I  have learned that these are only part of the story.  The parallel, kindred theme is economic.  Superior economies provide great advantage.  This advantage is reflected in both income and the interest rate paid on bonds.  If a side loses the confidence of the bond market, the outcome of the conflict becomes largely predetermined.

I have a working theory about how people and governments respond to events.  At the core  of my working theory is positive feedback.  Despite the name “positive” feedback is not necessarily positive in the emotional sense.  “Positive” feedback simply means self-reinforcing.  Virtuous cycles and vicious cycles are both examples of self-reinforcing positive feedback.

Strangely, mindset is crucial.  There are two mindsets that favor positive outcomes: 1) economic self-confidence, 2)  patient self-development and willingness to defer economic self-gratification (spending).  The United States seems to be losing both of these factors.  The key word is “self”, as in individual.

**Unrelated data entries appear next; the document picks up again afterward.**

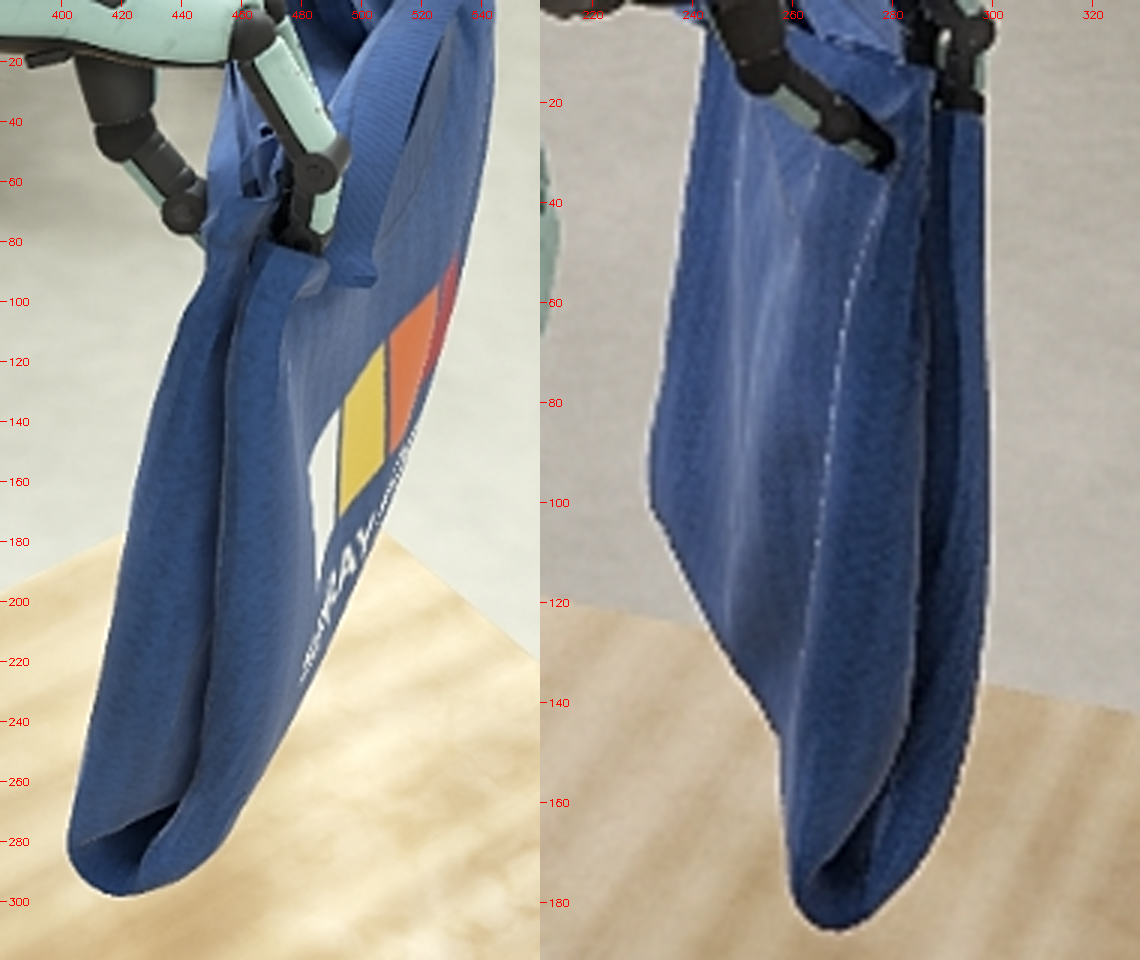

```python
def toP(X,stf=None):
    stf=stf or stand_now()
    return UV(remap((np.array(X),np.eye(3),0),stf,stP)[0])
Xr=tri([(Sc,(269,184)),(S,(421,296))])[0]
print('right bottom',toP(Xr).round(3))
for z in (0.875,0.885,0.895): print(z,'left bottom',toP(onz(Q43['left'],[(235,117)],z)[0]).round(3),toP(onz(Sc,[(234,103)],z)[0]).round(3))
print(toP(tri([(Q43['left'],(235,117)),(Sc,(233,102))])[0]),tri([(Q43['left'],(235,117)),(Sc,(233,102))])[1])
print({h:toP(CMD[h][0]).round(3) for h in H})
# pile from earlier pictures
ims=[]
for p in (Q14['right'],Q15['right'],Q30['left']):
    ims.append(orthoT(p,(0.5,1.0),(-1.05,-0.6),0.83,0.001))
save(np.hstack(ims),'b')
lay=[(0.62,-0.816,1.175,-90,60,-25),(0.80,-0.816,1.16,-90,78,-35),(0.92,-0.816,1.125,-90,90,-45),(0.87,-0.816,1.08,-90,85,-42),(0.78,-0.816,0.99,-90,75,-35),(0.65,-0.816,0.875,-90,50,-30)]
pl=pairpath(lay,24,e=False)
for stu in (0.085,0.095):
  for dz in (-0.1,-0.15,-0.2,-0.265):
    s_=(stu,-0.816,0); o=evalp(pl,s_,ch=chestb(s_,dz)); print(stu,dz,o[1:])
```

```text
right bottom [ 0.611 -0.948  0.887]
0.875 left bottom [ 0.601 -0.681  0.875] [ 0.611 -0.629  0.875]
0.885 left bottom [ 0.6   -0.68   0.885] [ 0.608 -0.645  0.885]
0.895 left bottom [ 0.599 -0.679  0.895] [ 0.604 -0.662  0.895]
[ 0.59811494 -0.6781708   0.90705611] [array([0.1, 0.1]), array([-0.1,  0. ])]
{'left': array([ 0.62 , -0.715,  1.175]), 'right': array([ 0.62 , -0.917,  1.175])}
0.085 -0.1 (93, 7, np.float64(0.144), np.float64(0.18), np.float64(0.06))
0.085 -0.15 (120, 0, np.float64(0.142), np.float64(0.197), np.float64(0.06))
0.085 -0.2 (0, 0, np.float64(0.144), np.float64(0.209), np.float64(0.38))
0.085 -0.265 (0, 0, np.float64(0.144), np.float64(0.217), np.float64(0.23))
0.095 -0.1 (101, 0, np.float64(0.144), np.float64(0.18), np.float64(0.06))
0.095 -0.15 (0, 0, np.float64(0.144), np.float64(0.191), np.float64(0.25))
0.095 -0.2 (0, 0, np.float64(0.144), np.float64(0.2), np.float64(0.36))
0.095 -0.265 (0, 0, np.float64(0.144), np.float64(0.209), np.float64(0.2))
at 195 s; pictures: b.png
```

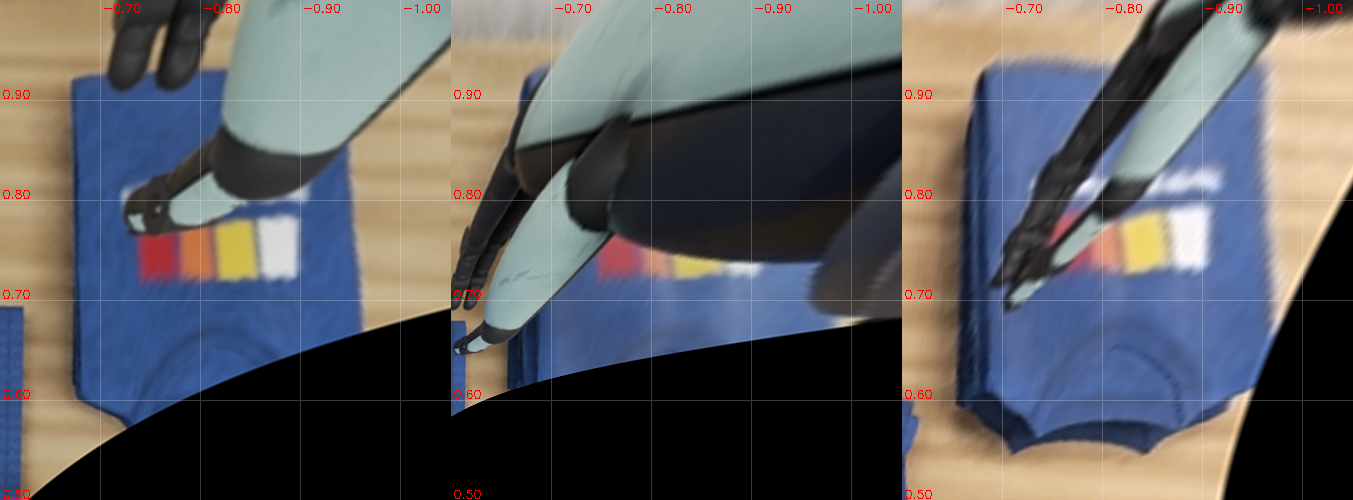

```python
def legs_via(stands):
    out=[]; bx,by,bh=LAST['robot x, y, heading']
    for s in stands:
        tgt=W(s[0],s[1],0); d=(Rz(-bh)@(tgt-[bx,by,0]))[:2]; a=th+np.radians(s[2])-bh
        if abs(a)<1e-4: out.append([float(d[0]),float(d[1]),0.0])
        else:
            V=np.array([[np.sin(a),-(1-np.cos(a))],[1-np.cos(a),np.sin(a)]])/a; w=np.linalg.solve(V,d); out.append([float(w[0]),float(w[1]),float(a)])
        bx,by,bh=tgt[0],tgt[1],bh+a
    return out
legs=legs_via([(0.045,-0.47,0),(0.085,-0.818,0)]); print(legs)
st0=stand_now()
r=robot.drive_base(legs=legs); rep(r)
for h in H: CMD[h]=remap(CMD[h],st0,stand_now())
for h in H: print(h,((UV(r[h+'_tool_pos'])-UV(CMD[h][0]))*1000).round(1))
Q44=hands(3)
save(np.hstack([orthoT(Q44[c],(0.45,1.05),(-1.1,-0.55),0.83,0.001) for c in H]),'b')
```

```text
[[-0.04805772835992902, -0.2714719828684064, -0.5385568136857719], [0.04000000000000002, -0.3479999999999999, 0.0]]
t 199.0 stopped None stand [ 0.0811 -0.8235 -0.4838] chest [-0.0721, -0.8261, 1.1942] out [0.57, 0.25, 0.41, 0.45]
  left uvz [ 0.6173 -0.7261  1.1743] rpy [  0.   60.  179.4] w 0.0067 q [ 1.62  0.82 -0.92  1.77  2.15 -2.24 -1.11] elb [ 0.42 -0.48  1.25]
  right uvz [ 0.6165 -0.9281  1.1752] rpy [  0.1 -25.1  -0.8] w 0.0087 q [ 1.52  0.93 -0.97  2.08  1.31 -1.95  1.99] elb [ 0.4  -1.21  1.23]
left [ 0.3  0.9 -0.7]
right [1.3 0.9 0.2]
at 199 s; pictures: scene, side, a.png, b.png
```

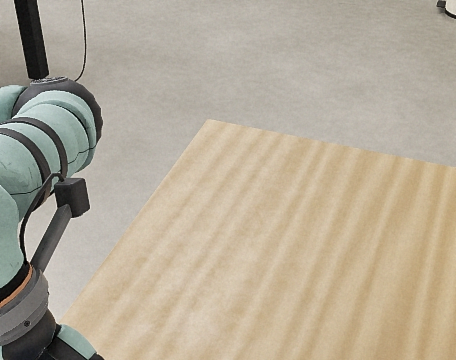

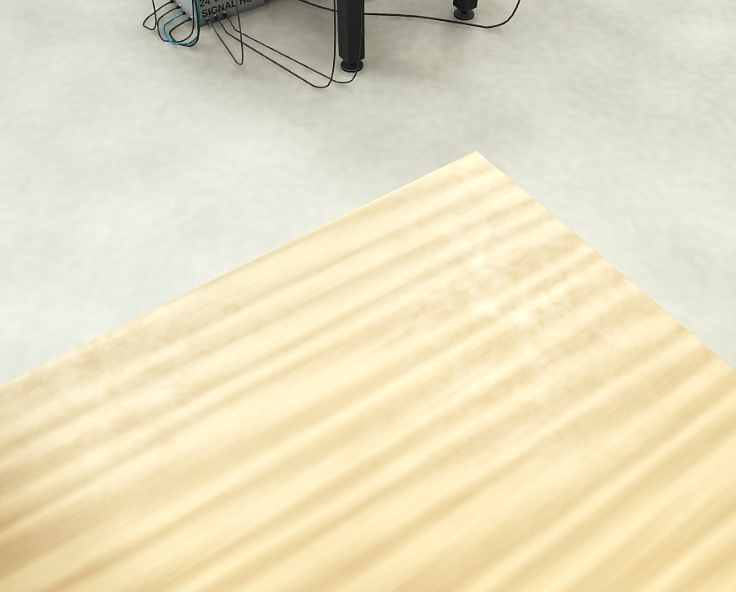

US growth, anemic  as it is, is based largely on government leverage.  As long as this leverage can be financed at historically-low rates, this largely superficial growth can occur… until real, organic growth resumes, or the debt bubble bursts or begins deflating (signaled by erosion of the value of the USD).

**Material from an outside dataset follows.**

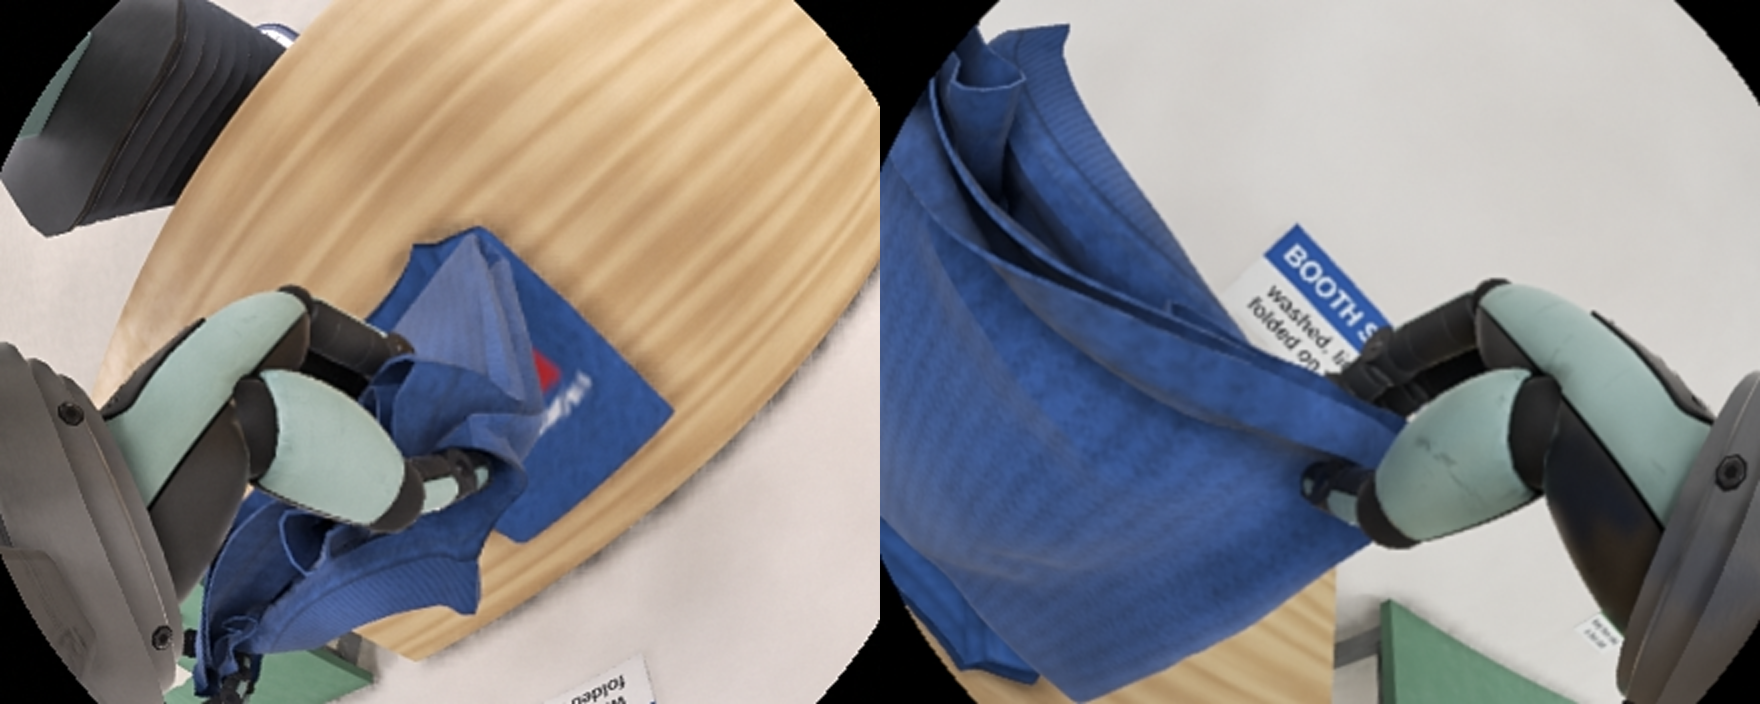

Simply put, I have become bearish on the USD and am looking for safer harbors for my “non-risk” capital.  Alternatives include CAD, AUD, and NOK (kr) government bonds.  TIPs provide a degree of protection, if you believe CPI-U stats accurately reflect US inflation.  CASH in USD is suspect.

Back to Belize.  Belizean currency is pegged to the USD on 2:1 basis.  Belize’s unemployment rate is approximately 14.4%, and the trend is upward.  With the shear beauty and wonder of the country, reasonable English-proficiency, and a tiny 360,000 population, tourism should translate more effectively to income/capita, GDP/capita, and overall economic growth.

I am studying dissonant economic stagnation first hand.  Beauty surrounded by poverty.  Economic stagnation.  Hope concentrated outward on government, on divine intervention, on anything but self.

I study with objectivity laced with sadness.   These people could be much more, but they will likely not be any time soon.

This is a lesson for the US.  The US government’s fiscal situation is unsustainable.  The general outlook is looking outward for hope rather than inward (to oneself) for strength and betterment.   Until this attitude changes I see anemic US growth as the future.  This is likely to manifest in US inflation and USD devaluation.  Federal Reserve policy seems to concur.

My macro outlook can be reflected in the numbers I put into expected-return data for global market ETFs.  Sigma1 HAL0 software uses these projections and variance and semivariance optimization (or other metrics)  to help me revise my personal portfolio.

Feel free to disagree with my outlook.  Sigma1 HAL0 optimization will incorporate your projections, and build an optimized portfolio based upon them.  HAL0  portfolio optimization is algorithmic and objective.  Individual security expected-returns are typically based on user inputs.  HAL0 software optimizes within the provided framework.  User predictions matter, as does human discretion in using the HAL0 results.

Because my projections for expected-return may vary widely from yours, your company’s, and your analysts, the resulting portfolios will vary widely.

The bottom line is that Sigma1 portfolio-optimization software uses your hard-won security analysis and projections to build an accordingly-optimized investment portfolio. If you believe in your analysis, so will Sigma1.  Keep that in mind.  Your analysis matters.